Supreme Court May Revive Trump Scheme To Exclude Undocumented Aliens From Figuring Of House Seats

The Supreme Court took up Friday October 16 a case invalidating the Trump Administration’s scheme to exclude undocumented aliens from figuring of House seats in reapportionments.

This move represents a blow against the long-established census counting method that will massively shift House seats from Democratic to Republican states.

Trump launched the scheme on July 21. He called for a strange dual documenting by Wilbur Ross’s Commerce Department, one of the two being the normal census. But, the other being would use some still-undefined method of to project or estimate or just guess the number of undocumented immigrants. There are no questions asked by the census itself to count undocumented immigrants.

The case is named New York v. Trump. It was a bad sign that the Court took up the case and set it for argument November 30. The Court could have left this case alone. A three-judge panel said last month that the Trump scheme was illegal. The three judges included two nominated by President George W. Bush and one by President Barack Obama. It was balanced and devoted itself to an objective consideration of the legal issues.

I wrote on September 10 of their decision. It was unanimous. Its 86 pages went thoroughly and deeply into the history of the census. This was one of the rare three-judge district courts (they used to be more frequently convened for issues of the constitutionality of statutes.) The natural Supreme Court response would have been to summarily affirm, recognizing how far out of line Trump’s scheme was.

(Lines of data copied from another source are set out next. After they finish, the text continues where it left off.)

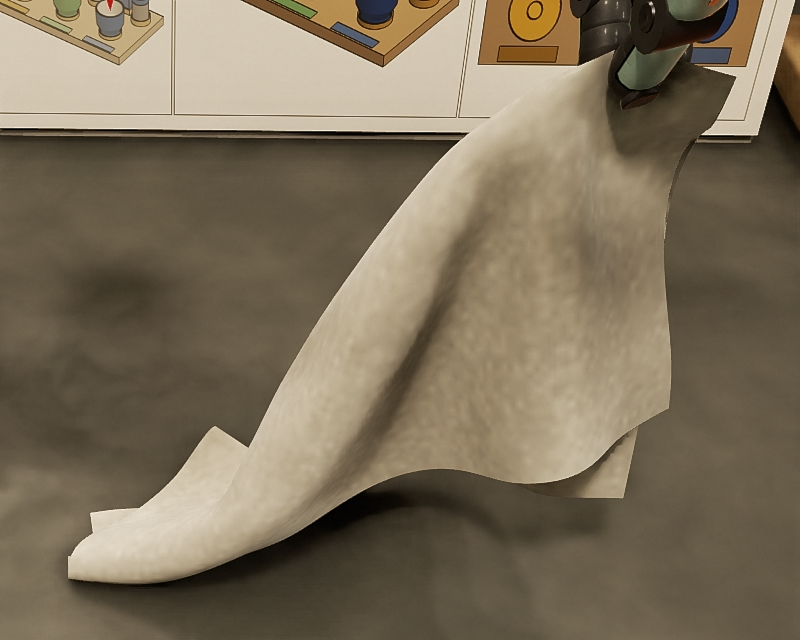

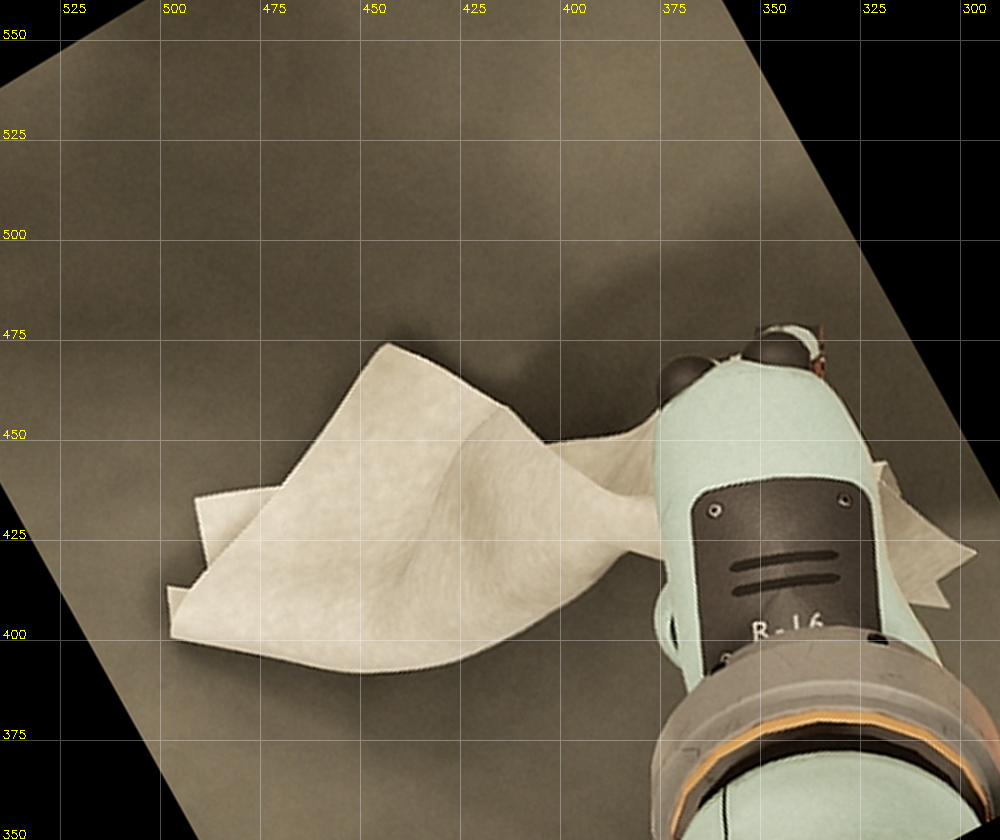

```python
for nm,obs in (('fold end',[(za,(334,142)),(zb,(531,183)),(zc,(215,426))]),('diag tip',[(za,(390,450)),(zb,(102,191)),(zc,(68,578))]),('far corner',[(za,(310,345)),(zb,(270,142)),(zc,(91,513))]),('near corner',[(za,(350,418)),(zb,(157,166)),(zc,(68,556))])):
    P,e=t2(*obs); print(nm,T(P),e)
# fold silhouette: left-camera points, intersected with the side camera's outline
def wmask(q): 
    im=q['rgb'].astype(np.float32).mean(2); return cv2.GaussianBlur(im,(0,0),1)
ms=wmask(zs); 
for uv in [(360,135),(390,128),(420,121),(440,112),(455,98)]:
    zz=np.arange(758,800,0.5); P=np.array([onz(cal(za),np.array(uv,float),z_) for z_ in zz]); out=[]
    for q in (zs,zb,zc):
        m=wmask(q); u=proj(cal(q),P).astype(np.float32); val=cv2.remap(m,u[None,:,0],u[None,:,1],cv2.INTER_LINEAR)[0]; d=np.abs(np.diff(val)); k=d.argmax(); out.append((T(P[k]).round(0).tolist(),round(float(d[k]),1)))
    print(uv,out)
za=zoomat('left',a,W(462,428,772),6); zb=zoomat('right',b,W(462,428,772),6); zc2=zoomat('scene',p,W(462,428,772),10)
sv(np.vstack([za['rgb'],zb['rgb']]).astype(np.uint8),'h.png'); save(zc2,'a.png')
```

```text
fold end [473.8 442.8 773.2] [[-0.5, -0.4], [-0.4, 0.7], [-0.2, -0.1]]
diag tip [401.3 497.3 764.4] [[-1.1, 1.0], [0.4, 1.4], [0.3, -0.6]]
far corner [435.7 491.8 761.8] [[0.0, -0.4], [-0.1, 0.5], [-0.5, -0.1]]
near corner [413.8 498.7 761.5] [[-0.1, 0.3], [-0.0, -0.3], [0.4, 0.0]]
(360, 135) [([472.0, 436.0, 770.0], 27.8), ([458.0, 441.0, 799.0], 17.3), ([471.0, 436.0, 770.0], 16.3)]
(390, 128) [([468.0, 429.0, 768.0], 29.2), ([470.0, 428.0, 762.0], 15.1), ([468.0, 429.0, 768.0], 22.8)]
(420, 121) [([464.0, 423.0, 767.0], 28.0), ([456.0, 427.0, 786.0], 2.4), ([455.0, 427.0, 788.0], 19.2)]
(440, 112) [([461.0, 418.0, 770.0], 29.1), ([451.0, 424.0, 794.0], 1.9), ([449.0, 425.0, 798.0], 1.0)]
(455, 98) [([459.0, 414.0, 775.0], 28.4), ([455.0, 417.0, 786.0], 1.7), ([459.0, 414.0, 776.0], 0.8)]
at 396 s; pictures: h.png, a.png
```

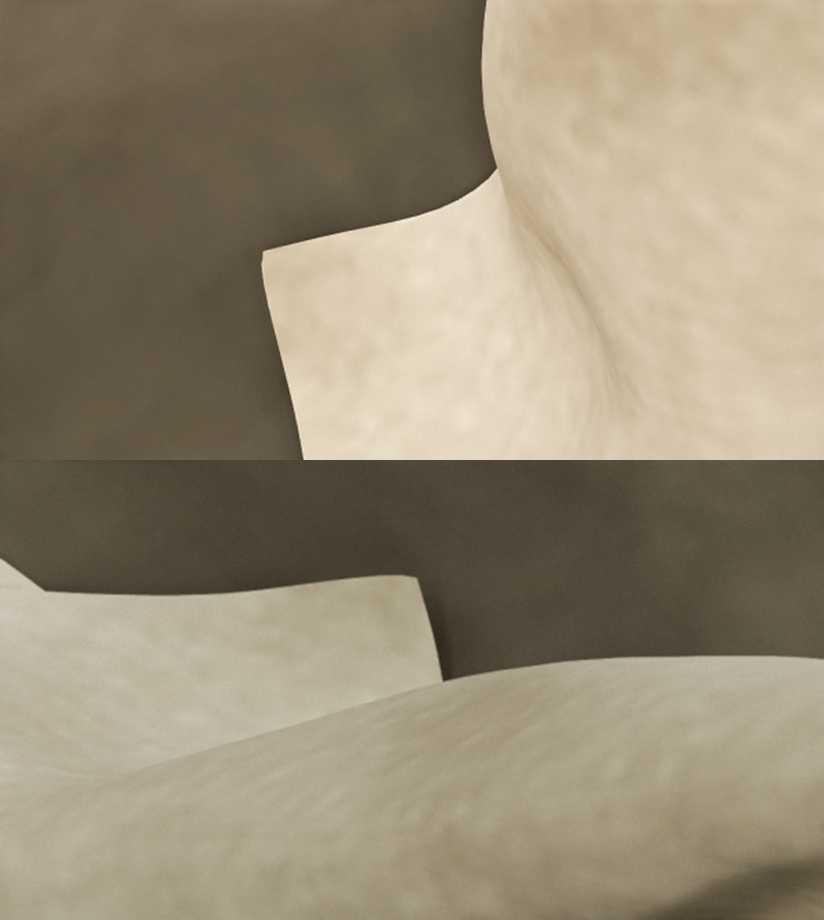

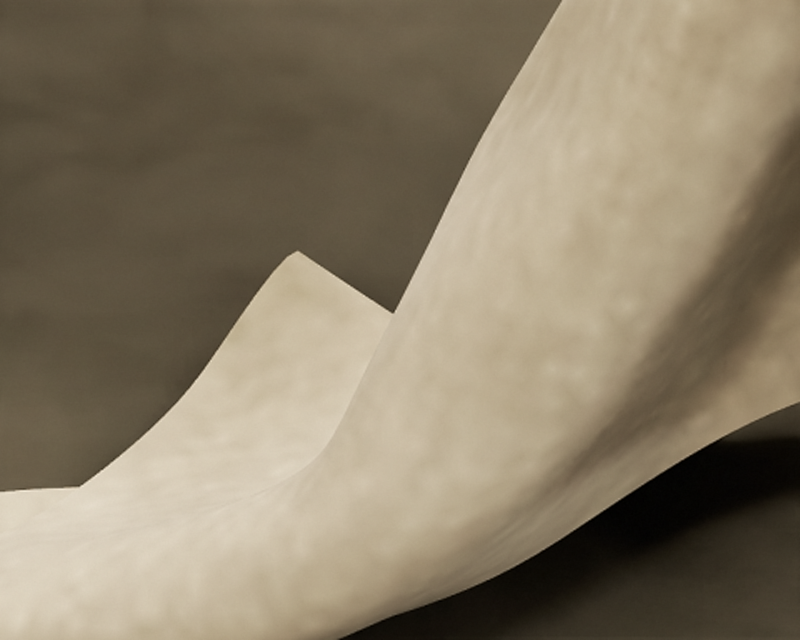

Under the Trump scheme, the states that would most likely lose House seats in reapportionment would be those with relatively larger populations of undocumented aliens: California, Texas and New Jersey. The states that would gain seats would be states, like Indiana, with relatively greater citizen populations. Although the correlation is not perfect, the states losing House seats would be more Democratic, and the states gaining House seats would be more Republican.

This might be one of the first cases argued, decided and issued with Amy Coney Barrett. What kind of difference would she make, if, say, a conservative majority reviving the Trump scheme let her write the opinion? As her nomination hearings fully addressed, her approach to statutory interpretation is Scalia’s approach, a hard-edged textualism.  

Pushing that approach to its limit, Barrett would discard all the compelling history of the census analyzed by the balanced three-judge panel. Instead, she would look at various sources, relevant and irrelevant, to show that the words “persons” has covered a number of different meanings. With the freedom of action thusly created, she would in short order decide that President Trump could do what he liked, regardless of two centuries of history.